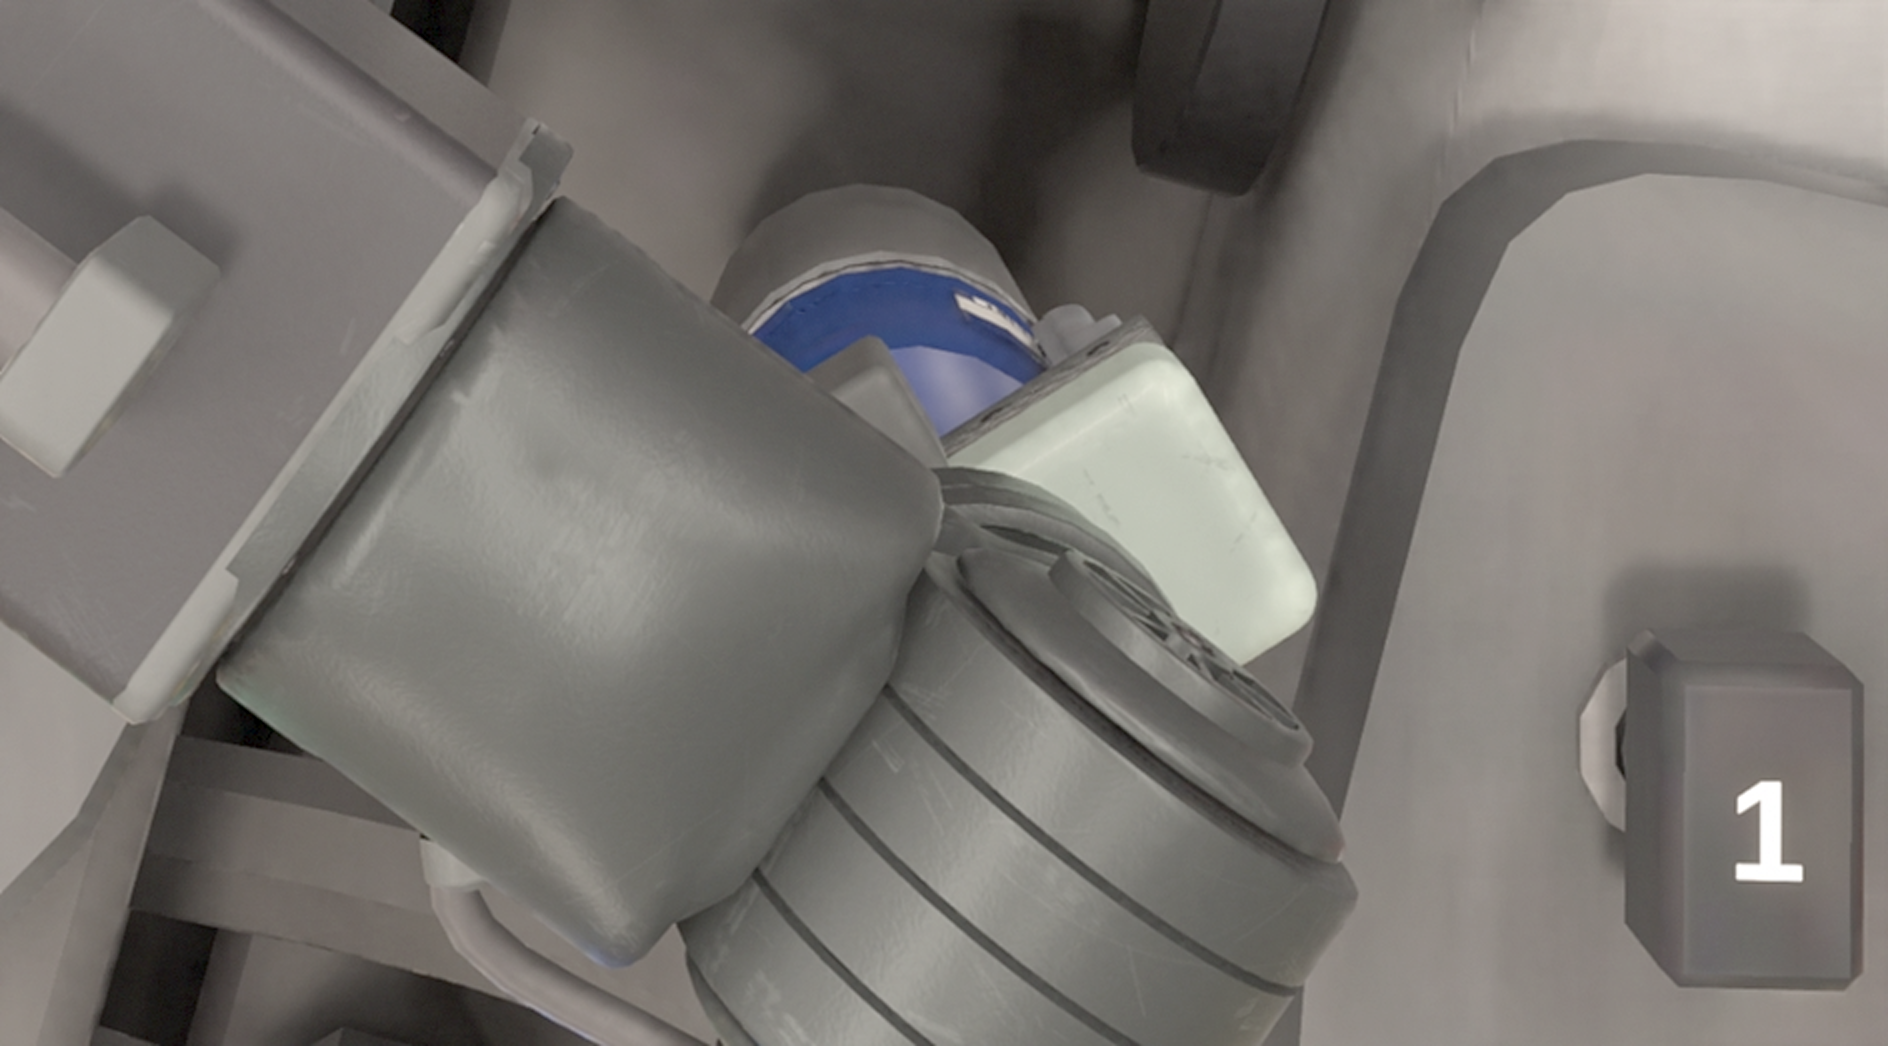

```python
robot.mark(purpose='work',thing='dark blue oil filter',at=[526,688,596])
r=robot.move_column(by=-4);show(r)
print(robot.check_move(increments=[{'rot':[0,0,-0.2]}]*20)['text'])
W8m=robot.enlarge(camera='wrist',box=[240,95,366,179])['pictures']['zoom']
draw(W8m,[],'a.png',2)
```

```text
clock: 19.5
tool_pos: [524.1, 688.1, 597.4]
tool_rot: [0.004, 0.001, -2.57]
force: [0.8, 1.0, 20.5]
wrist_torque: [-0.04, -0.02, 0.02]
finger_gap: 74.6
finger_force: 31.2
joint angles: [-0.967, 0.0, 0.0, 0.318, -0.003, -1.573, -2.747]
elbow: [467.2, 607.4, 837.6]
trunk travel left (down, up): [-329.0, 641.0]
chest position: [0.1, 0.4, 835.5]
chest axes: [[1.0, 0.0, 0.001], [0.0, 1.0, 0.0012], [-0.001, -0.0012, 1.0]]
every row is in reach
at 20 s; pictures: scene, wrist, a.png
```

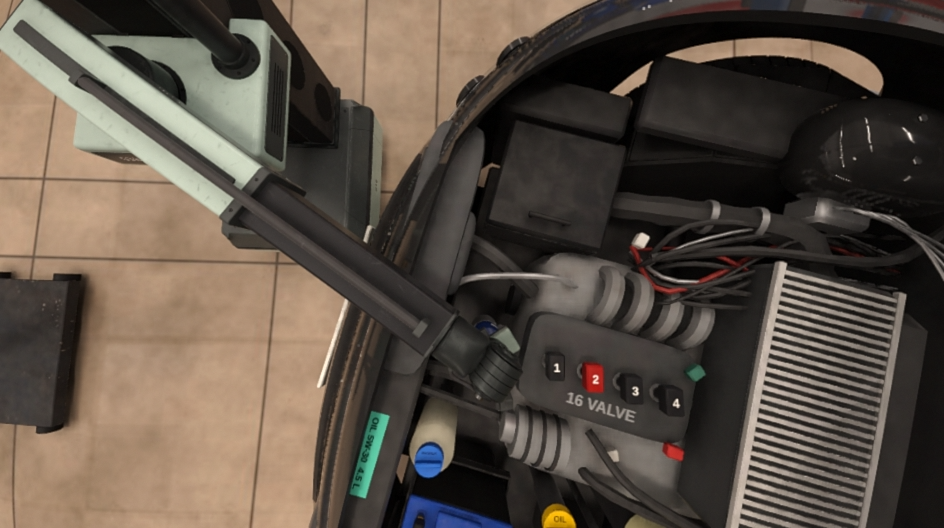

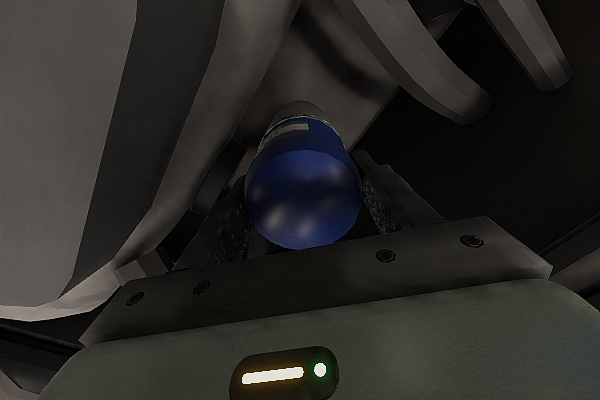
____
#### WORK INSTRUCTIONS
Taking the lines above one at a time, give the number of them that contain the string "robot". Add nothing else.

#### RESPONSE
4